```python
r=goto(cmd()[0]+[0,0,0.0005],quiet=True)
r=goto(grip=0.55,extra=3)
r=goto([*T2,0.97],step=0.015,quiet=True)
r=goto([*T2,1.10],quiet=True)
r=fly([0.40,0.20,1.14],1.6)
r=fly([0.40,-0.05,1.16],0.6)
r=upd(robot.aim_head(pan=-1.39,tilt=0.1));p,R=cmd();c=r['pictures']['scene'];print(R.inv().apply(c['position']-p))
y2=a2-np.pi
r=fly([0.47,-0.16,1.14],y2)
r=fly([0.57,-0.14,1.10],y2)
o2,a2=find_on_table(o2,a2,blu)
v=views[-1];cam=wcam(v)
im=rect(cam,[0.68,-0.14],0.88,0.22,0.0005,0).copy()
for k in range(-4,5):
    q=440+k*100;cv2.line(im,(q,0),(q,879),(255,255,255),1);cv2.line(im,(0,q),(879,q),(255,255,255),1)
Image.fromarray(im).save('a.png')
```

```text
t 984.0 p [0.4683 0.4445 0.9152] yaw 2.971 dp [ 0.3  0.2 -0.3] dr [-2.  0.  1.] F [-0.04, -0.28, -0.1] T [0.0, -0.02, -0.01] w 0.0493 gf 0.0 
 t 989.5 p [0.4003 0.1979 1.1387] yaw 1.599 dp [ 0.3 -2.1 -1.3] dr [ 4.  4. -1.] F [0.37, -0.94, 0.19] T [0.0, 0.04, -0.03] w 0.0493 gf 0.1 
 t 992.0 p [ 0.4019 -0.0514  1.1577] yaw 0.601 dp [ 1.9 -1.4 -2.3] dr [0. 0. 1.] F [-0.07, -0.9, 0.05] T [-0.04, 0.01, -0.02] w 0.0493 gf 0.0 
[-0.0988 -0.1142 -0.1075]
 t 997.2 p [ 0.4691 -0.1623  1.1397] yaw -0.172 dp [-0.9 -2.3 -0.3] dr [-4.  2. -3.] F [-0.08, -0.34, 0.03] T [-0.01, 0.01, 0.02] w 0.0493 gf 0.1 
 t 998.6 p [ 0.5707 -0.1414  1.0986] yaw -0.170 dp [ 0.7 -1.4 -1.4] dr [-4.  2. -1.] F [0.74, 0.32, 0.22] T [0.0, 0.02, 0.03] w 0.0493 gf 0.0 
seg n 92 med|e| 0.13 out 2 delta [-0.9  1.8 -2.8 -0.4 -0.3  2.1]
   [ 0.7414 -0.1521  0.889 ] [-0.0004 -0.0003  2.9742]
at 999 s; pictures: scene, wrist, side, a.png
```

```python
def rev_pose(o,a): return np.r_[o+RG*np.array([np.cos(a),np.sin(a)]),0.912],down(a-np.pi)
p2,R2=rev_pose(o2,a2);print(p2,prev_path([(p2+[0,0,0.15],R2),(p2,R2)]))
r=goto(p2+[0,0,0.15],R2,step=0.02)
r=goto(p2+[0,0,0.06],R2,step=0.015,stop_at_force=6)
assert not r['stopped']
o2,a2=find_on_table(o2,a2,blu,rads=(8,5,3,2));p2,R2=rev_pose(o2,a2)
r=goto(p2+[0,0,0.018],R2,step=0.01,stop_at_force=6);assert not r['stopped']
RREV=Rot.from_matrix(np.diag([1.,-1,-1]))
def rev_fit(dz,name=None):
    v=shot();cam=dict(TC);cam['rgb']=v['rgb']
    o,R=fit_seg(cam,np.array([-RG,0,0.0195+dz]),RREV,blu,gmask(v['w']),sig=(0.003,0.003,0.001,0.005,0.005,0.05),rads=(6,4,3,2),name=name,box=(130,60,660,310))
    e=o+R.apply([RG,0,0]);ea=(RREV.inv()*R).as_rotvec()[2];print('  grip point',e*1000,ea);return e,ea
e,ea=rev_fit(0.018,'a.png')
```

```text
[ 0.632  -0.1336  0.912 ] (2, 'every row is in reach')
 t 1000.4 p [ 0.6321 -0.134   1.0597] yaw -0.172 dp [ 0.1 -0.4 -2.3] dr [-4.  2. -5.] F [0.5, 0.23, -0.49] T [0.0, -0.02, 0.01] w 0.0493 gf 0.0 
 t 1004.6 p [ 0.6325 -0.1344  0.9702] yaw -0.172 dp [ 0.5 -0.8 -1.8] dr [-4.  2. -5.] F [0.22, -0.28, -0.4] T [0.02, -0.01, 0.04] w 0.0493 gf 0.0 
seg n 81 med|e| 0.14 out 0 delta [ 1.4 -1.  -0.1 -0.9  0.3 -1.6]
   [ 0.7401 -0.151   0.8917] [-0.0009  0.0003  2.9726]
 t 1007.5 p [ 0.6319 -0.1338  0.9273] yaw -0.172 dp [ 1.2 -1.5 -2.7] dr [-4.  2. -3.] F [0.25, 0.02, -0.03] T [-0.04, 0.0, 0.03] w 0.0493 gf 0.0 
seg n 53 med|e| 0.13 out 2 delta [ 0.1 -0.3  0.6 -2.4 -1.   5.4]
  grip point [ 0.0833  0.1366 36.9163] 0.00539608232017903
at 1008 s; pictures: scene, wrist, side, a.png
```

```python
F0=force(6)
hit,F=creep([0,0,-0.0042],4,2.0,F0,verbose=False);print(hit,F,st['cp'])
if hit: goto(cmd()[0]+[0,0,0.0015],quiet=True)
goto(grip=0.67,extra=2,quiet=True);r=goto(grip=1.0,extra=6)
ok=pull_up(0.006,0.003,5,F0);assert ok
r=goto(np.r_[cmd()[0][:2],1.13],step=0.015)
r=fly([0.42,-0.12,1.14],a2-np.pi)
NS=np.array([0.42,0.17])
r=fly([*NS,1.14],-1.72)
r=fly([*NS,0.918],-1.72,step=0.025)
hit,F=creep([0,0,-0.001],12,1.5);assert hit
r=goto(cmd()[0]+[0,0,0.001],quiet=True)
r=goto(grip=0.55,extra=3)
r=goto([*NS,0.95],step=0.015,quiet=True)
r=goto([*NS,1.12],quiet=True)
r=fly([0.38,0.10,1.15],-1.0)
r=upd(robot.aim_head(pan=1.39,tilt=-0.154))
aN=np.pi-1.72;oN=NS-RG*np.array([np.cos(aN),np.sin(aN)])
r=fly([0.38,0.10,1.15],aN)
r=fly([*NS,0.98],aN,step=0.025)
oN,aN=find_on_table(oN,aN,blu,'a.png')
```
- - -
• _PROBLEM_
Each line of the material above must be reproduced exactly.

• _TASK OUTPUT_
```python
r=goto(cmd()[0]+[0,0,0.0005],quiet=True)
r=goto(grip=0.55,extra=3)
r=goto([*T2,0.97],step=0.015,quiet=True)
r=goto([*T2,1.10],quiet=True)
r=fly([0.40,0.20,1.14],1.6)
r=fly([0.40,-0.05,1.16],0.6)
r=upd(robot.aim_head(pan=-1.39,tilt=0.1));p,R=cmd();c=r['pictures']['scene'];print(R.inv().apply(c['position']-p))
y2=a2-np.pi
r=fly([0.47,-0.16,1.14],y2)
r=fly([0.57,-0.14,1.10],y2)
o2,a2=find_on_table(o2,a2,blu)
v=views[-1];cam=wcam(v)
im=rect(cam,[0.68,-0.14],0.88,0.22,0.0005,0).copy()
for k in range(-4,5):
    q=440+k*100;cv2.line(im,(q,0),(q,879),(255,255,255),1);cv2.line(im,(0,q),(879,q),(255,255,255),1)
Image.fromarray(im).save('a.png')
```

```text
t 984.0 p [0.4683 0.4445 0.9152] yaw 2.971 dp [ 0.3  0.2 -0.3] dr [-2.  0.  1.] F [-0.04, -0.28, -0.1] T [0.0, -0.02, -0.01] w 0.0493 gf 0.0 
 t 989.5 p [0.4003 0.1979 1.1387] yaw 1.599 dp [ 0.3 -2.1 -1.3] dr [ 4.  4. -1.] F [0.37, -0.94, 0.19] T [0.0, 0.04, -0.03] w 0.0493 gf 0.1 
 t 992.0 p [ 0.4019 -0.0514  1.1577] yaw 0.601 dp [ 1.9 -1.4 -2.3] dr [0. 0. 1.] F [-0.07, -0.9, 0.05] T [-0.04, 0.01, -0.02] w 0.0493 gf 0.0 
[-0.0988 -0.1142 -0.1075]
 t 997.2 p [ 0.4691 -0.1623  1.1397] yaw -0.172 dp [-0.9 -2.3 -0.3] dr [-4.  2. -3.] F [-0.08, -0.34, 0.03] T [-0.01, 0.01, 0.02] w 0.0493 gf 0.1 
 t 998.6 p [ 0.5707 -0.1414  1.0986] yaw -0.170 dp [ 0.7 -1.4 -1.4] dr [-4.  2. -1.] F [0.74, 0.32, 0.22] T [0.0, 0.02, 0.03] w 0.0493 gf 0.0 
seg n 92 med|e| 0.13 out 2 delta [-0.9  1.8 -2.8 -0.4 -0.3  2.1]
   [ 0.7414 -0.1521  0.889 ] [-0.0004 -0.0003  2.9742]
at 999 s; pictures: scene, wrist, side, a.png
```

```python
def rev_pose(o,a): return np.r_[o+RG*np.array([np.cos(a),np.sin(a)]),0.912],down(a-np.pi)
p2,R2=rev_pose(o2,a2);print(p2,prev_path([(p2+[0,0,0.15],R2),(p2,R2)]))
r=goto(p2+[0,0,0.15],R2,step=0.02)
r=goto(p2+[0,0,0.06],R2,step=0.015,stop_at_force=6)
assert not r['stopped']
o2,a2=find_on_table(o2,a2,blu,rads=(8,5,3,2));p2,R2=rev_pose(o2,a2)
r=goto(p2+[0,0,0.018],R2,step=0.01,stop_at_force=6);assert not r['stopped']
RREV=Rot.from_matrix(np.diag([1.,-1,-1]))
def rev_fit(dz,name=None):
    v=shot();cam=dict(TC);cam['rgb']=v['rgb']
    o,R=fit_seg(cam,np.array([-RG,0,0.0195+dz]),RREV,blu,gmask(v['w']),sig=(0.003,0.003,0.001,0.005,0.005,0.05),rads=(6,4,3,2),name=name,box=(130,60,660,310))
    e=o+R.apply([RG,0,0]);ea=(RREV.inv()*R).as_rotvec()[2];print('  grip point',e*1000,ea);return e,ea
e,ea=rev_fit(0.018,'a.png')
```

```text
[ 0.632  -0.1336  0.912 ] (2, 'every row is in reach')
 t 1000.4 p [ 0.6321 -0.134   1.0597] yaw -0.172 dp [ 0.1 -0.4 -2.3] dr [-4.  2. -5.] F [0.5, 0.23, -0.49] T [0.0, -0.02, 0.01] w 0.0493 gf 0.0 
 t 1004.6 p [ 0.6325 -0.1344  0.9702] yaw -0.172 dp [ 0.5 -0.8 -1.8] dr [-4.  2. -5.] F [0.22, -0.28, -0.4] T [0.02, -0.01, 0.04] w 0.0493 gf 0.0 
seg n 81 med|e| 0.14 out 0 delta [ 1.4 -1.  -0.1 -0.9  0.3 -1.6]
   [ 0.7401 -0.151   0.8917] [-0.0009  0.0003  2.9726]
 t 1007.5 p [ 0.6319 -0.1338  0.9273] yaw -0.172 dp [ 1.2 -1.5 -2.7] dr [-4.  2. -3.] F [0.25, 0.02, -0.03] T [-0.04, 0.0, 0.03] w 0.0493 gf 0.0 
seg n 53 med|e| 0.13 out 2 delta [ 0.1 -0.3  0.6 -2.4 -1.   5.4]
  grip point [ 0.0833  0.1366 36.9163] 0.00539608232017903
at 1008 s; pictures: scene, wrist, side, a.png
```

```python
F0=force(6)
hit,F=creep([0,0,-0.0042],4,2.0,F0,verbose=False);print(hit,F,st['cp'])
if hit: goto(cmd()[0]+[0,0,0.0015],quiet=True)
goto(grip=0.67,extra=2,quiet=True);r=goto(grip=1.0,extra=6)
ok=pull_up(0.006,0.003,5,F0);assert ok
r=goto(np.r_[cmd()[0][:2],1.13],step=0.015)
r=fly([0.42,-0.12,1.14],a2-np.pi)
NS=np.array([0.42,0.17])
r=fly([*NS,1.14],-1.72)
r=fly([*NS,0.918],-1.72,step=0.025)
hit,F=creep([0,0,-0.001],12,1.5);assert hit
r=goto(cmd()[0]+[0,0,0.001],quiet=True)
r=goto(grip=0.55,extra=3)
r=goto([*NS,0.95],step=0.015,quiet=True)
r=goto([*NS,1.12],quiet=True)
r=fly([0.38,0.10,1.15],-1.0)
r=upd(robot.aim_head(pan=1.39,tilt=-0.154))
aN=np.pi-1.72;oN=NS-RG*np.array([np.cos(aN),np.sin(aN)])
r=fly([0.38,0.10,1.15],aN)
r=fly([*NS,0.98],aN,step=0.025)
oN,aN=find_on_table(oN,aN,blu,'a.png')
```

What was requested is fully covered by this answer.